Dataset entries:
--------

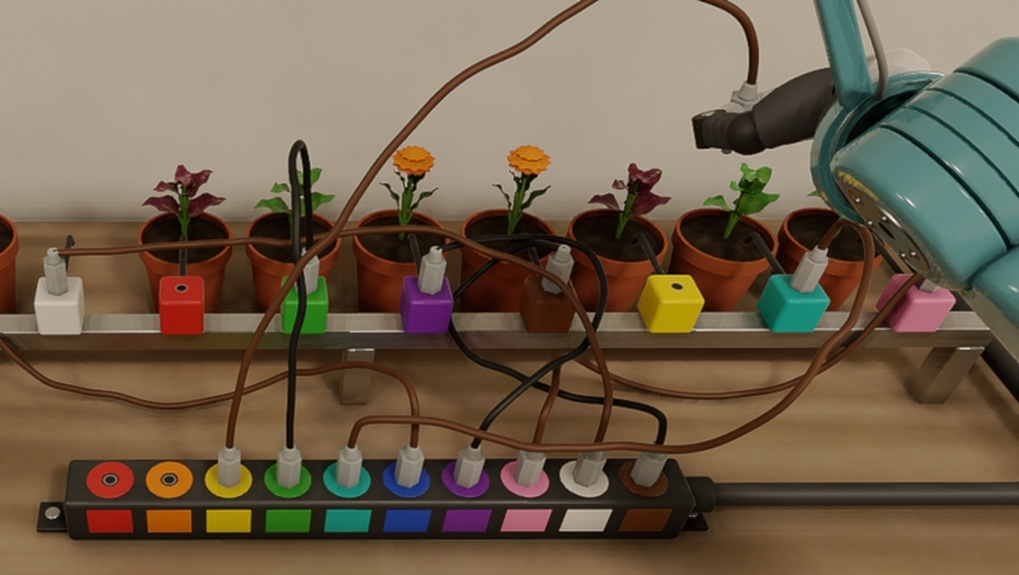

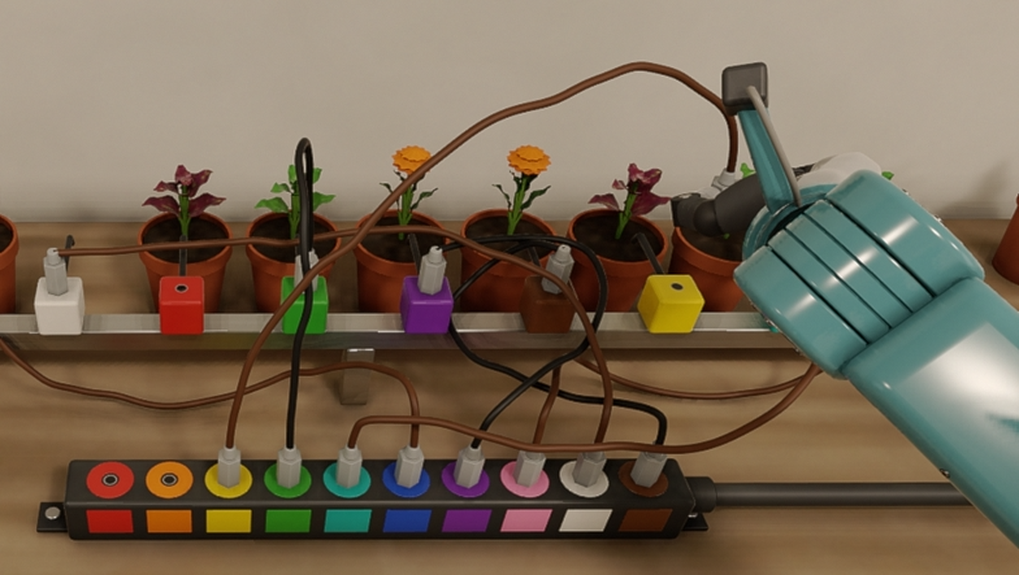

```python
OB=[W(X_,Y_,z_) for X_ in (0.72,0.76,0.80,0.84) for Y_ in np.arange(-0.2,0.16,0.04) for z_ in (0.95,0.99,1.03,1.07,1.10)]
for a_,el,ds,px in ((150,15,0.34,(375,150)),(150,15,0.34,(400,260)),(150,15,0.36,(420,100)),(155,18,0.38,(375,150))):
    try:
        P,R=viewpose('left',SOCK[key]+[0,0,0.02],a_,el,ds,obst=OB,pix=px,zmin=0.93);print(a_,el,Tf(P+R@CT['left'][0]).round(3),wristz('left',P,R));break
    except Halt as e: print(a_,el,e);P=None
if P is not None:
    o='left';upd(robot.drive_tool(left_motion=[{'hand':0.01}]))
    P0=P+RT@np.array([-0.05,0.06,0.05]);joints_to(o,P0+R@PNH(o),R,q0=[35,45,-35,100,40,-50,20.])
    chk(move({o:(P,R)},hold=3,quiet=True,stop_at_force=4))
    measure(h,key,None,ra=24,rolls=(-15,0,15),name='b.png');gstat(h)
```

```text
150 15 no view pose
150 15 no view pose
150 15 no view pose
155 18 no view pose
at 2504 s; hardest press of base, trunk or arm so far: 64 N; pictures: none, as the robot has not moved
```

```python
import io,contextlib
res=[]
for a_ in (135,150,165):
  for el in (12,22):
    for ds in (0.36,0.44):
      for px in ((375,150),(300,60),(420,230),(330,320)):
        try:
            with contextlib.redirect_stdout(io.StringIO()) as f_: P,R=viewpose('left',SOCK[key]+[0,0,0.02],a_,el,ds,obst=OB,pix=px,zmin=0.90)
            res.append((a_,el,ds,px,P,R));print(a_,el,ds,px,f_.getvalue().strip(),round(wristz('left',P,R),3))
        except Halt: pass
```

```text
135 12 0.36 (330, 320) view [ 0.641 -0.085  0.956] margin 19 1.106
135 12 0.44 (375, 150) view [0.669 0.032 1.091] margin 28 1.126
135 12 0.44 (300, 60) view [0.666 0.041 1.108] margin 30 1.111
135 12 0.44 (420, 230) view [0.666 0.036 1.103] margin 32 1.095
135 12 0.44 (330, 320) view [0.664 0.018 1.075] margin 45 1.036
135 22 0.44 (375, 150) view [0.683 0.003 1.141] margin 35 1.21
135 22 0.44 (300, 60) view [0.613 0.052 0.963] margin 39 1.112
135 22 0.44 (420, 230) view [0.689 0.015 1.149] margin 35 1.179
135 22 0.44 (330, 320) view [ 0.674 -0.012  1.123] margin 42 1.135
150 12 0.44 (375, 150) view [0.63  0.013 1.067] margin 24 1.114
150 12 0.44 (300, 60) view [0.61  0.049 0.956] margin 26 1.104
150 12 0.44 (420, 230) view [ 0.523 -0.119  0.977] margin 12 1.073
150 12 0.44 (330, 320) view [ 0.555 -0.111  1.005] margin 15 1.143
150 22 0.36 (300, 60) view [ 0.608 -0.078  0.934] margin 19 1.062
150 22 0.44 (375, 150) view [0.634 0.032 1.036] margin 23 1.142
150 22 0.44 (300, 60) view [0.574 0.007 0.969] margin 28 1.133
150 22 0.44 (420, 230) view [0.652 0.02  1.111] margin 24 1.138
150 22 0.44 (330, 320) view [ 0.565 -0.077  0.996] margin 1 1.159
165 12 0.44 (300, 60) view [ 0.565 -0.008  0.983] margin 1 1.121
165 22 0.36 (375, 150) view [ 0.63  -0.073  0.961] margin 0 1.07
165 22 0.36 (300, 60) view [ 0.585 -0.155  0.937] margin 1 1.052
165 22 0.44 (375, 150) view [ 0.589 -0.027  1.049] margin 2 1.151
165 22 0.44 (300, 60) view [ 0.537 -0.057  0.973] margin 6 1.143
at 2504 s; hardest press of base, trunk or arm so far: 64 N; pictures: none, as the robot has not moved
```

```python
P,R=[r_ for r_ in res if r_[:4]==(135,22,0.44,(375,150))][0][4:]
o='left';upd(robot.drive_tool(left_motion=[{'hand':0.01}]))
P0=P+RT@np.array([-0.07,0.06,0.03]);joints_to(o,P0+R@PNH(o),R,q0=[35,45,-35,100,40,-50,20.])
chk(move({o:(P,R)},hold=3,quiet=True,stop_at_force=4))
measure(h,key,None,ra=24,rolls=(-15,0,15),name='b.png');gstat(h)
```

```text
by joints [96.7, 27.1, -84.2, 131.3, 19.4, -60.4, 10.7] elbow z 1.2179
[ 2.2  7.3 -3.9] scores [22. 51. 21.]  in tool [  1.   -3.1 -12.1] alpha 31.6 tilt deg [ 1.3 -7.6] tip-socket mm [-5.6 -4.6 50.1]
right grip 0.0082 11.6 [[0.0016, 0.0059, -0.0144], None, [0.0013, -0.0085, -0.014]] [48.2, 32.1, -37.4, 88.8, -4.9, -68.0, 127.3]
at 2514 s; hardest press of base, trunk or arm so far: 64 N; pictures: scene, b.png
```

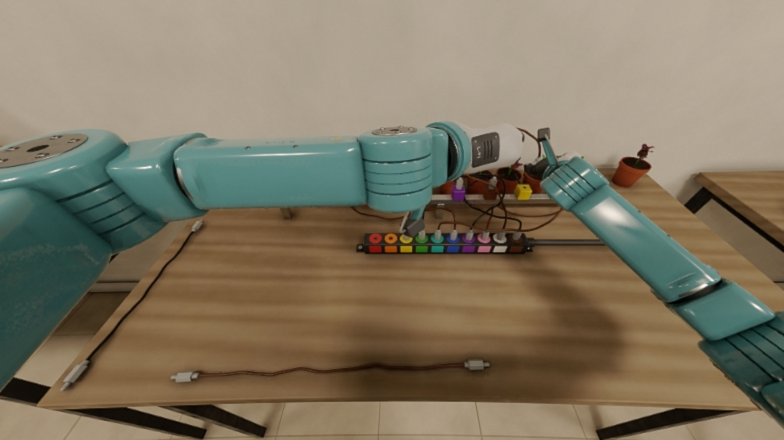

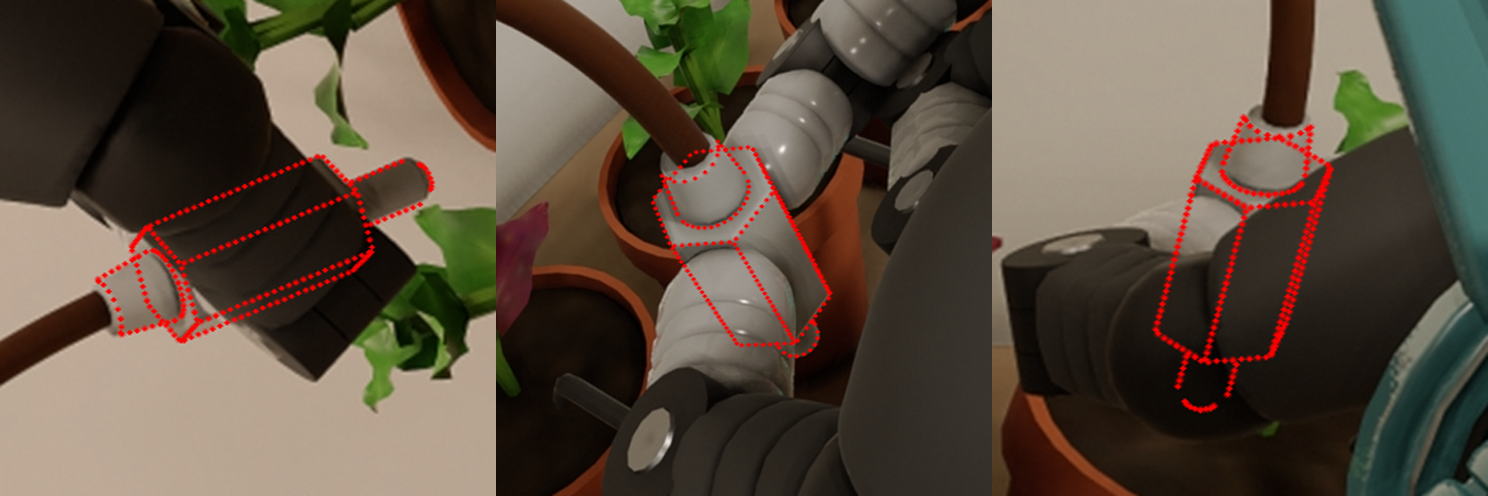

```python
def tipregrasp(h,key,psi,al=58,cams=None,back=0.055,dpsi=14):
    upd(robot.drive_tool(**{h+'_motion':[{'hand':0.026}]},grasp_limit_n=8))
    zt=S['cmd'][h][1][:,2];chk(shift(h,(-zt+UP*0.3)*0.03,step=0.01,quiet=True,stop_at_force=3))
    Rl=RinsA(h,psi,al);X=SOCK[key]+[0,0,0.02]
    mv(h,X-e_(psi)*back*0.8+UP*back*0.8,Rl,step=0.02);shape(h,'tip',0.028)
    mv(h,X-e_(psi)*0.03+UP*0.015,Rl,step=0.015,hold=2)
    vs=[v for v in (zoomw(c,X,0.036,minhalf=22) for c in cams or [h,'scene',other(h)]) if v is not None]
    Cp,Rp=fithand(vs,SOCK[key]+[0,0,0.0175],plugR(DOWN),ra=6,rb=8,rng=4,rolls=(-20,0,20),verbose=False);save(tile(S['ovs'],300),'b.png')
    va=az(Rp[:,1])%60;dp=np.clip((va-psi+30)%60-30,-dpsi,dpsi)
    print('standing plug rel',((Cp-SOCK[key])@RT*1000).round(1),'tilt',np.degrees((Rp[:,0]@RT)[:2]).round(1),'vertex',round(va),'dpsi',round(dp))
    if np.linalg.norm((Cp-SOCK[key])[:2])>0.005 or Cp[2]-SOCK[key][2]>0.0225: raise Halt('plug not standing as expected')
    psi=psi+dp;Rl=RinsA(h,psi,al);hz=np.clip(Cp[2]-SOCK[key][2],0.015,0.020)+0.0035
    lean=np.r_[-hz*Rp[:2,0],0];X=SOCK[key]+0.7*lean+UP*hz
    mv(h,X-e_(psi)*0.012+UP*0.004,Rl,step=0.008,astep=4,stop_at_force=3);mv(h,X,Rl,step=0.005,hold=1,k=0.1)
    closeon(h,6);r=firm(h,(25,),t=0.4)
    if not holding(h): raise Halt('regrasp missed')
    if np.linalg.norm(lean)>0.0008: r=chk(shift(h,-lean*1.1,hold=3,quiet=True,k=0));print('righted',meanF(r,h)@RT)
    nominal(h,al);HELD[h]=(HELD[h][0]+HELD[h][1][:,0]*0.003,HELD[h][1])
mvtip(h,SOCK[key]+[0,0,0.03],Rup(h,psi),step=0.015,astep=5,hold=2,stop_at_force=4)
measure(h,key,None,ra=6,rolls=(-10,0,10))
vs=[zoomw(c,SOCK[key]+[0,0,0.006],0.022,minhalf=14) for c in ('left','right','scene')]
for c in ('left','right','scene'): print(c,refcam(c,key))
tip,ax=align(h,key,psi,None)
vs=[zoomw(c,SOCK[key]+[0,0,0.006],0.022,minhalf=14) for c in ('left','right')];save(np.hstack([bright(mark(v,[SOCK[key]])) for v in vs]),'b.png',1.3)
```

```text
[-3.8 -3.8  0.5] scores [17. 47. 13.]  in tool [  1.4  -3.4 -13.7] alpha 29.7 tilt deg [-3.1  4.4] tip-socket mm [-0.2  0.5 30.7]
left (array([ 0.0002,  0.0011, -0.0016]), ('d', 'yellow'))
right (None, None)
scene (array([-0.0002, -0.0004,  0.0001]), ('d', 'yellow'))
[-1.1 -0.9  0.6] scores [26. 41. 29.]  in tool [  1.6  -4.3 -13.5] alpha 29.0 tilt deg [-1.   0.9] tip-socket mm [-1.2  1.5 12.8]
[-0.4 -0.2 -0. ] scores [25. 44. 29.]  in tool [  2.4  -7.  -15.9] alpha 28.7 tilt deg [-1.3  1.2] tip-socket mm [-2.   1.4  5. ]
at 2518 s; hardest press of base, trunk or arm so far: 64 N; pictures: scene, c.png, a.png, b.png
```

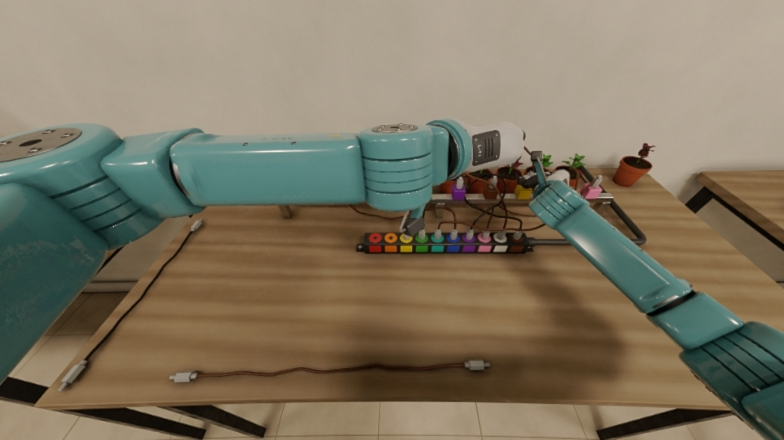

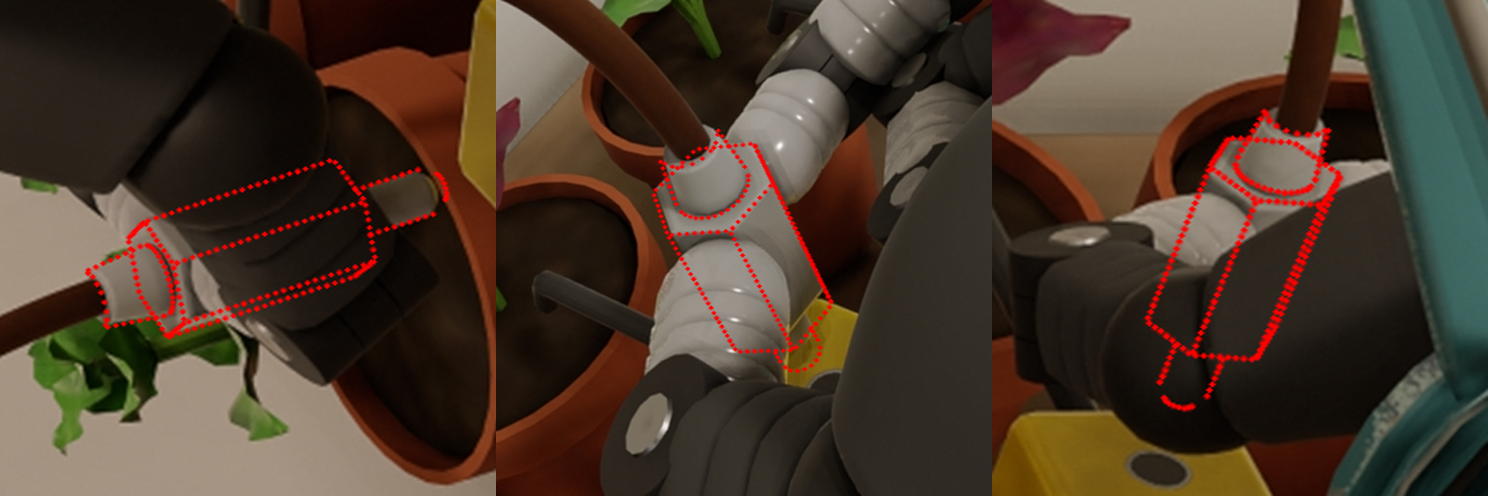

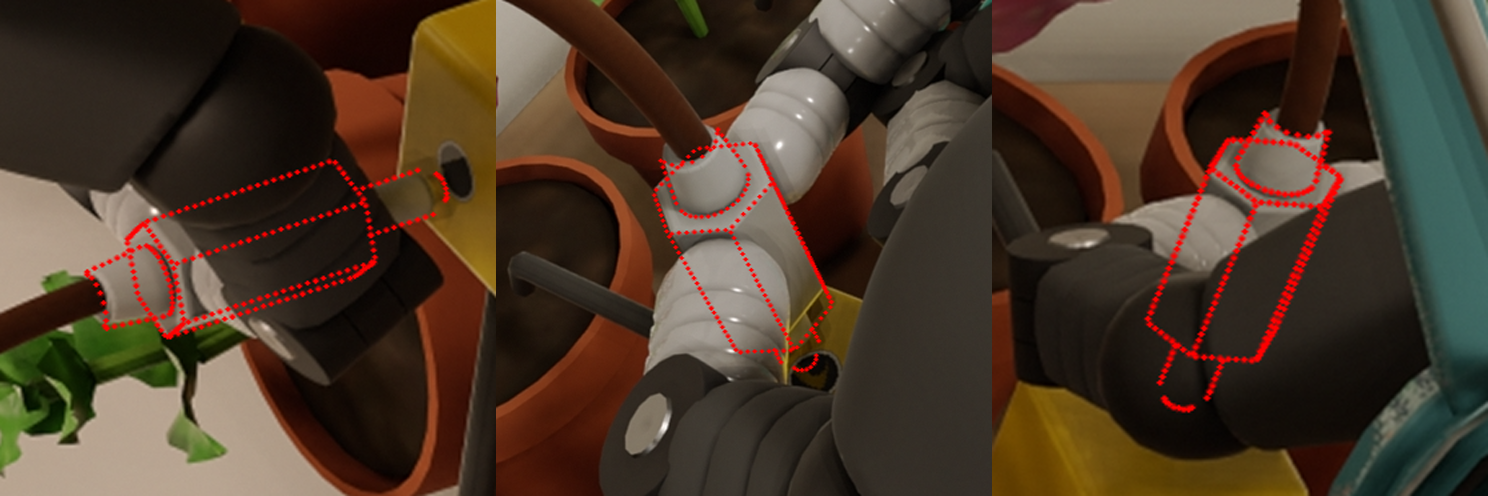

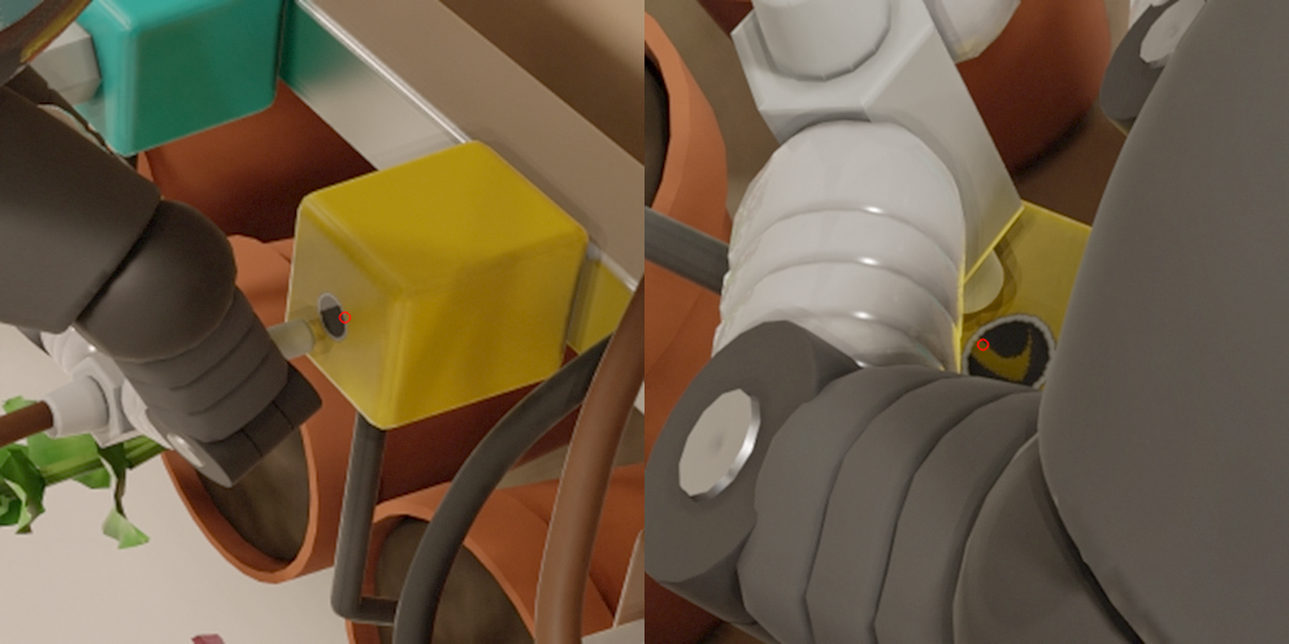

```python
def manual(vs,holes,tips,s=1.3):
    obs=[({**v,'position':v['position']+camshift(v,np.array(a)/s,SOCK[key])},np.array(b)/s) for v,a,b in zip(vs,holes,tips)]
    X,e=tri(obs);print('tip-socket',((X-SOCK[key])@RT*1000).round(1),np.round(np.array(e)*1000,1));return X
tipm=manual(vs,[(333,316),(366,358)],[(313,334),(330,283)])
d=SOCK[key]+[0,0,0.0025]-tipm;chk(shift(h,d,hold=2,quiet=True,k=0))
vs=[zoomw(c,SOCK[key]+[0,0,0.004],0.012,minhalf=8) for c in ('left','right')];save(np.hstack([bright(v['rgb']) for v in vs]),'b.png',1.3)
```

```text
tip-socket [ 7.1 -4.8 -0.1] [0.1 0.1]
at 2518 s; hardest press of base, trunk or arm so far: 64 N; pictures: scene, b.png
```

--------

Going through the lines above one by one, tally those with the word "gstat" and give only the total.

2